No al green pass per assistere alle celebrazioni, ma in chiesa è “fortemente consigliato” indossare la mascherina Ffp2. E negli atenei cattolici, seminari e Istituti di Scienze Religiose, a partire dal prossimo primo febbraio, quando entrerà in vigore l’obbligo vaccinale per il personale universitario, i docenti saranno tenuti a mostrare la certificazione verde rafforzata.
Sono le nuove disposizioni, emanate dalla segreteria generale dei vescovi italiani, per contrastare la diffusione del Covid. "Purtroppo, la pandemia non accenna a finire e proprio in questi giorni il numero dei contagi continua a salire”, spiega in una nota ripresa dall’Adnkronos la segreteria della Cei.
Per questo, la Conferenza episcopale ha messo a punto una serie di raccomandazioni, a partire dallo svolgimento delle celebrazioni liturgiche. Resta in vigore il protocollo siglato con il governo nel maggio 2020, che ha disposto l’obbligo di indossare le mascherine, di rispettare il distanziamento tra i banchi, evitare la stretta di mano nel momento in cui ci si scambia la pace e l’utilizzo delle acquasantiere.
Ora i vescovi raccomandano anche l’opzione delle mascherine Ffp2, divenuta obbligatoria, ricorda la Cei, per alcune situazioni. La segreteria generale ne consiglia quindi l’utilizzo, non solo a messa, ma anche “per tutte le attività organizzate da enti ecclesiastici".
“Circa le mascherine, il protocollo non specifica la tipologia, se chirurgica o Ffp2, certamente – viene ricordato nella nota - quest’ultima ha un elevato potere filtrante e viene raccomandata, come peraltro le autorità stanno ribadendo in questi giorni".
prete - Sputnik Italia, 1920, 10.01.2022
Nel casertano vescovo di Teano-Calvi vieta ai preti non vaccinati di dare la comunione
“Occorre rispettare accuratamente quanto previsto, - si legge ancora nel comunicato - in particolar modo: siano tenute scrupolosamente le distanze prescritte, sia messo a disposizione il gel igienizzante, siano igienizzate tutte le superfici dopo ogni celebrazione”.

Novità verranno introdotte anche per il catechismo.
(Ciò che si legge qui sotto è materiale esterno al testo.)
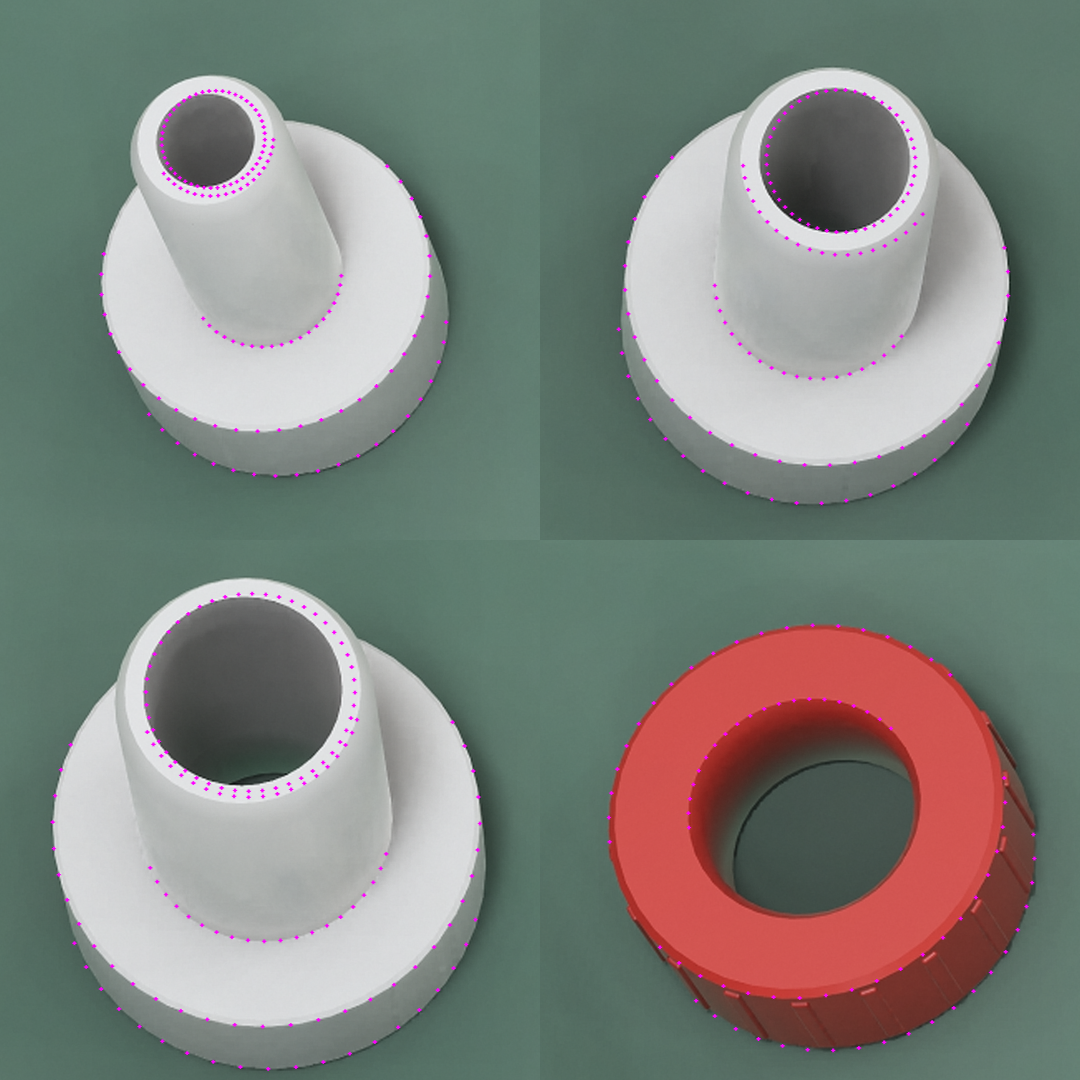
Chi, dopo essere entrato in contatto con un positivo, viene sottoposto a ‘sorveglianza con testing’ non potrà partecipare alle lezioni, “pur risultando negativo al primo test”.

Sarà riammesso, viene chiarito nella nota, solo dopo “l’esito negativo del secondo test da effettuarsi cinque giorni dopo il primo”.
La nuova ondata pandemica, spiegano infine i vescovi, è “una grande prova per tutti: malati e sofferenti, medici e operatori sanitari, anziani e minori, poveri, famiglie”. “E anche per i sacerdoti, – conclude la segreteria generale della Cei - che, nonostante tutto, sono sempre prossimi al Popolo di Dio; per i catechisti, gli educatori e gli operatori pastorali, veri maestri e testimoni".

L'iniziativa del vescovo di Teano-Calvi

Lunedì aveva fatto discutere l'iniziativa del vescovo della diocesi di Teano-Calvi, in provincia di Caserta, Giacomo Cirulli, che ha firmato un decreto in cui vieta ai sacerdoti non ancora vaccinati contro il Covid di distribuire l'ostia consacrata ai fedeli.
"A causa dell'andamento dell'epidemia da Covid19, che continua a far registrare un numero crescente di casi positivi tra la popolazione, è proibito a sacerdoti, religiosi e laici non vaccinati di dare l'Eucarestia ai fedeli", si legge nel documento firmato dal monsignore.